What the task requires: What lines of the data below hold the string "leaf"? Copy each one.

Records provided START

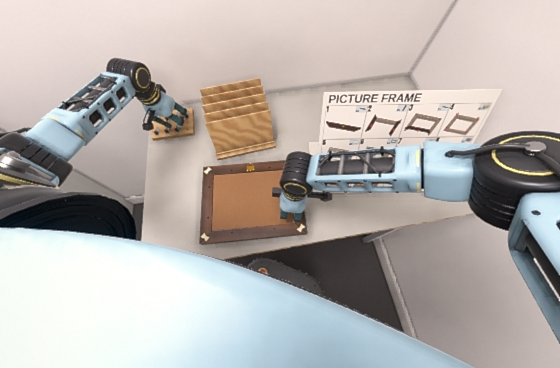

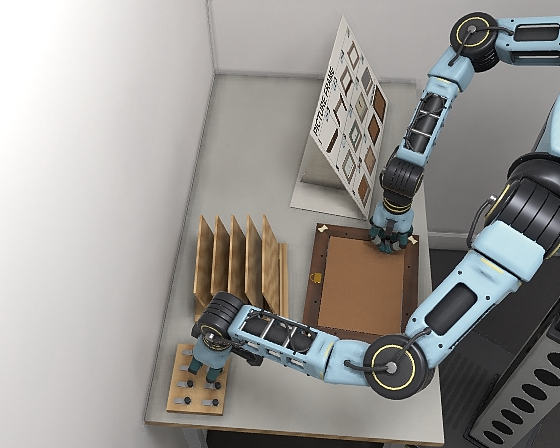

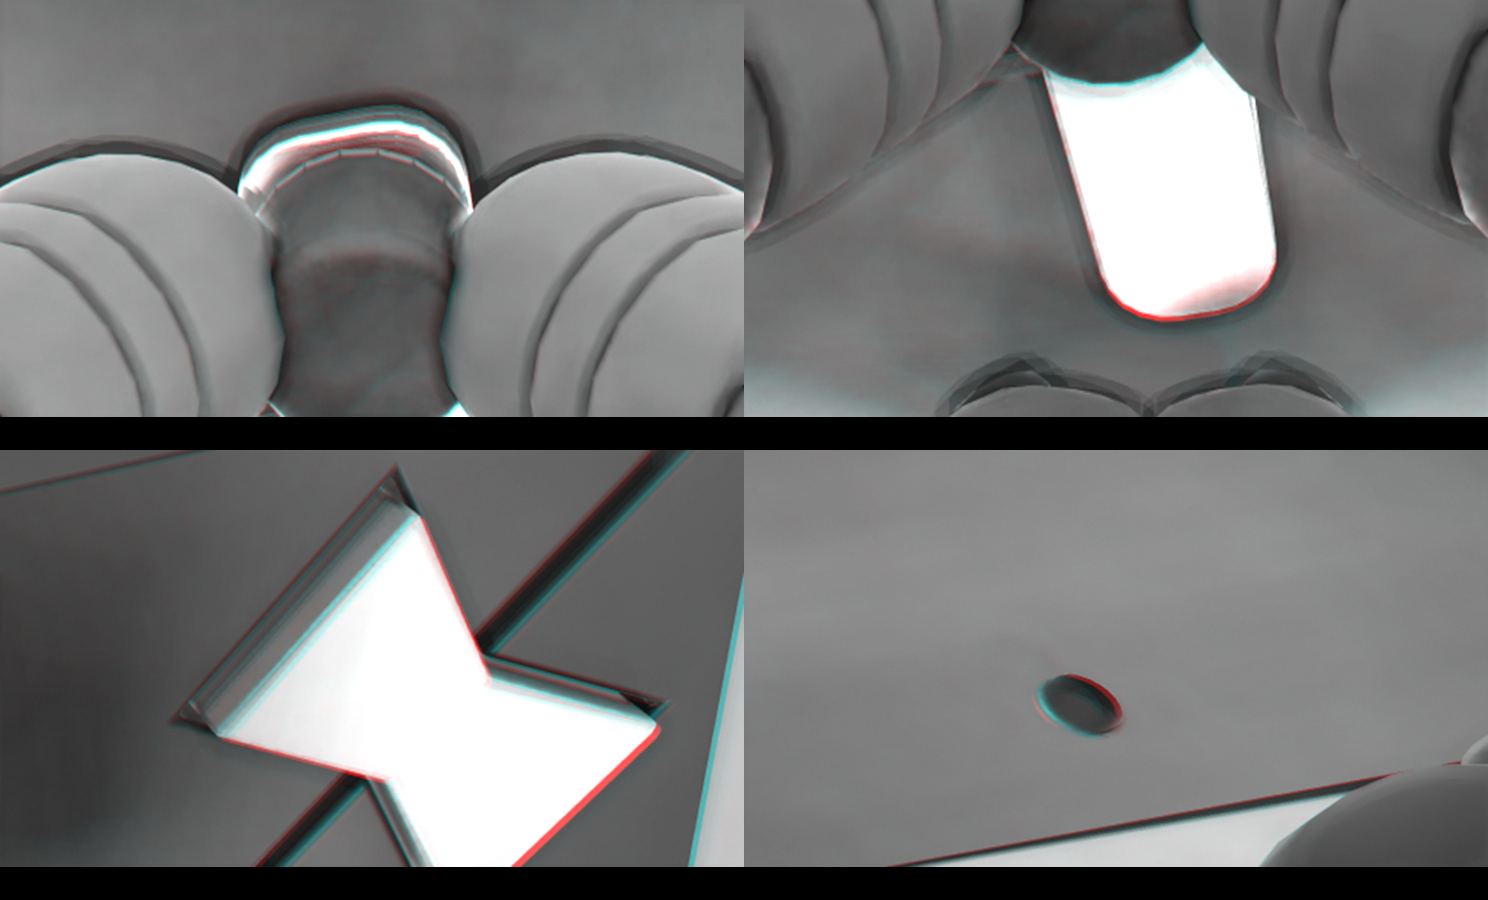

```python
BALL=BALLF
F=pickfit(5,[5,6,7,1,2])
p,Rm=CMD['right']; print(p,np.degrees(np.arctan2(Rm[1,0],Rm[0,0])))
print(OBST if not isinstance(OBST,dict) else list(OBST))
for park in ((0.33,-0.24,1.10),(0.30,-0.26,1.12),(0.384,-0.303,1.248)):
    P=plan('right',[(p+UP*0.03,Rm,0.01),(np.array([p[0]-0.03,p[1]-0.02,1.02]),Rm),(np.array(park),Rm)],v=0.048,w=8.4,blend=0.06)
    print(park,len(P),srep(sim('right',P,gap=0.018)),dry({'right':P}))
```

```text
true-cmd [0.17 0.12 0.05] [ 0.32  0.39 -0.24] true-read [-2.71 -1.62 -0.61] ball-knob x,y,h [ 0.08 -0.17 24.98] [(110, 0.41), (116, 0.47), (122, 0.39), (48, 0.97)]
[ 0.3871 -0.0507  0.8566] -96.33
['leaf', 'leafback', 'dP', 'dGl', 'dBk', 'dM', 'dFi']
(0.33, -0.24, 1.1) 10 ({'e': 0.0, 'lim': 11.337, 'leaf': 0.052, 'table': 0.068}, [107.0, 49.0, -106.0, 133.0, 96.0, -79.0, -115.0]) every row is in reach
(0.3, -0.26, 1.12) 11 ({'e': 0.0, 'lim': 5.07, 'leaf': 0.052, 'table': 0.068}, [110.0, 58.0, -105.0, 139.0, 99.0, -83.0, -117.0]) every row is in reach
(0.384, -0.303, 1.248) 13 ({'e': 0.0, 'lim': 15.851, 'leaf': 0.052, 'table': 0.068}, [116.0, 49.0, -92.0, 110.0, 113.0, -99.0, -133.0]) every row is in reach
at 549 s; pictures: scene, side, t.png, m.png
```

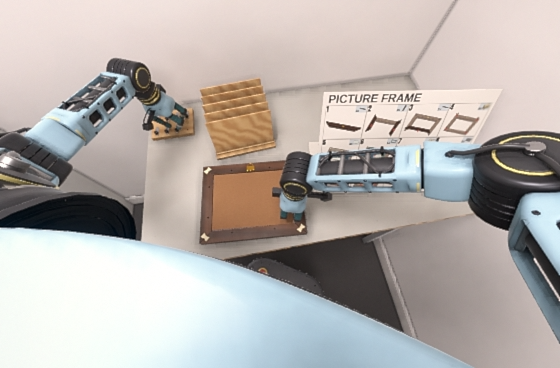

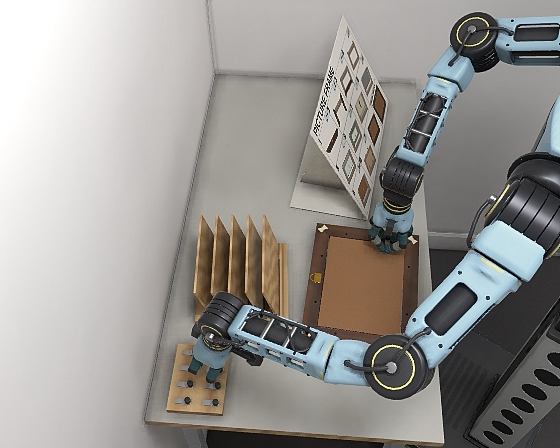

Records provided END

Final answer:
['leaf', 'leafback', 'dP', 'dGl', 'dBk', 'dM', 'dFi']
(0.33, -0.24, 1.1) 10 ({'e': 0.0, 'lim': 11.337, 'leaf': 0.052, 'table': 0.068}, [107.0, 49.0, -106.0, 133.0, 96.0, -79.0, -115.0]) every row is in reach
(0.3, -0.26, 1.12) 11 ({'e': 0.0, 'lim': 5.07, 'leaf': 0.052, 'table': 0.068}, [110.0, 58.0, -105.0, 139.0, 99.0, -83.0, -117.0]) every row is in reach
(0.384, -0.303, 1.248) 13 ({'e': 0.0, 'lim': 15.851, 'leaf': 0.052, 'table': 0.068}, [116.0, 49.0, -92.0, 110.0, 113.0, -99.0, -133.0]) every row is in reach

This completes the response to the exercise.